Este é, por isso, o dia de todos nós sacerdotes manifestarmos a nossa gratidão pela missão que nos está confiada. Também é ocasião para todo o Povo de Deus manifestar o mesmo reconhecimento ao Senhor pelos pastores que continua a oferecer-lhe e pedir-lhe que sejam pastores cada vez mais segundo o coração de Jesus, o único Bom Pastor. E ainda que nunca faltem à Igreja aqueles de que ela precisa.

Este dia do Bom Pastor é para nós sacerdotes nos sabermos ver ao espelho das recomendações de Jesus. Perguntamo-nos, por isso,  pelas nossas relações com aqueles e aquelas que nos estão especialmente confiados. Apesar de estarmos condicionados pela pandemia, não deixa de ser nossa missão acompanhá-los e sobretudo os que mais se encontram em dificuldade. Será que eles e elas conhecem mesmo a nossa voz e ouvem-nos chamá-los pelo seu nome próprio, sentindo-nos presentes sobretudo nos momentos mais difíceis? Diz o Evangelho de hoje que o pastor vai à frente apontando os caminhos que conduzem às melhores pastagens. E quando isso acontece, o nosso zelo atrai mesmo as pessoas para seguirem ao encontro de Jesus, a verdadeira porta de entrada e saída para as melhores pastagens.

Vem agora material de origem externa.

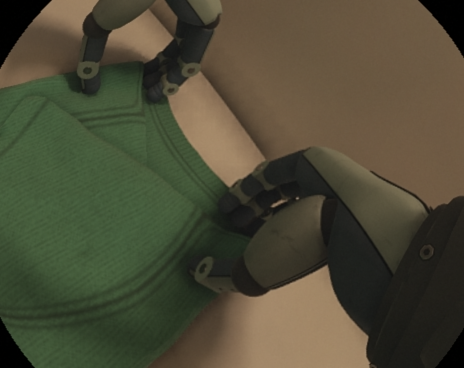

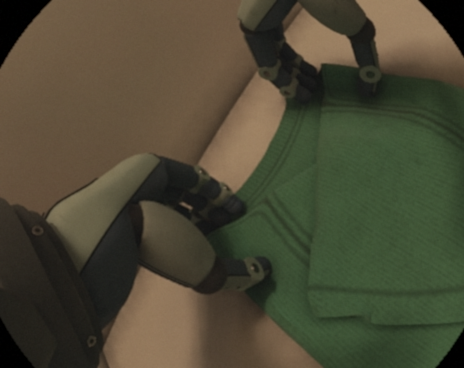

Tudo depende da identificação que nós hoje conseguirmos ou não fazer com o único Bom Pastor Jesus Cristo. Ele é, de facto, a verdadeira porta, por onde entram e saem as ovelhas, mas sobretudo os verdadeiros pastores, porque os falsos pastores, ladrões  e salteadores, não entram e saem por ela. Es­ses procuram outras entradas, porque não lhes interessa o cuidar das ovelhas, mas somente o proveito que elas lhes possam vir a dar. O desafio que nos é feito consiste em seguir o modelo do único Bom Pastor, dispondo-nos também a dar a vida para que elas tenham vida e vida em abundân­cia.

Neste modelo do único Bom Pastor se tem de fundar toda a verdadeira pastoral ou seja  a arte de conduzir, nos dias de hoje, os fiéis e as comunidades pelos caminhos da formação e  celebração da fé, com  todas a s suas consequências na vida da Igreja e da sociedade.

O apóstolo Pedro, em dia de Pentecostes, como nos é referido pelos Atos dos Apóstolos, responde aos ouvintes que escutavam o primeiro anúncio sobre a Pessoa de Jesus com o apelo à conversão e a pedirem o Baptismo, na certeza do dom do Espírito Santo. Todo o serviço da ação pastoral nos dias de hoje é para renovar as mesmas propostas. E nós, como ovelhas desagarradas que fomos, mas agora voltados para o Bom Pastor Jesus Cristo, são palavras da Carta de Pedro, temos pela frente o apelo a gerir as situações difíceis que atravessamos e outros connosco, sempre com o olhar colocado em Jesus. Sabemos que ele sofreu por nós, como nos lembra hoje a  carta de S. Pedro, dando-nos o exemplo para que saibamos também levar o nosso sofrimento com paciência, na certeza de que assim completamos a obra de Jesus que fez do seu sofrimento e da sua morte o grande presente de redenção para toda a humanidade.

Que este Domingo do Bom Pastor, a semana das vocações que nele encerramos e o dia da mãe que hoje festejamos nos transmitam o suplemento de coragem para termos verda­deira alegria de viver, mesmo em situações difíceis como as atuais  e sabermos transmiti-la a outros. E a isso nos ajudem os tempos de Páscoa que continuamos a viver, até ao Pentecostes.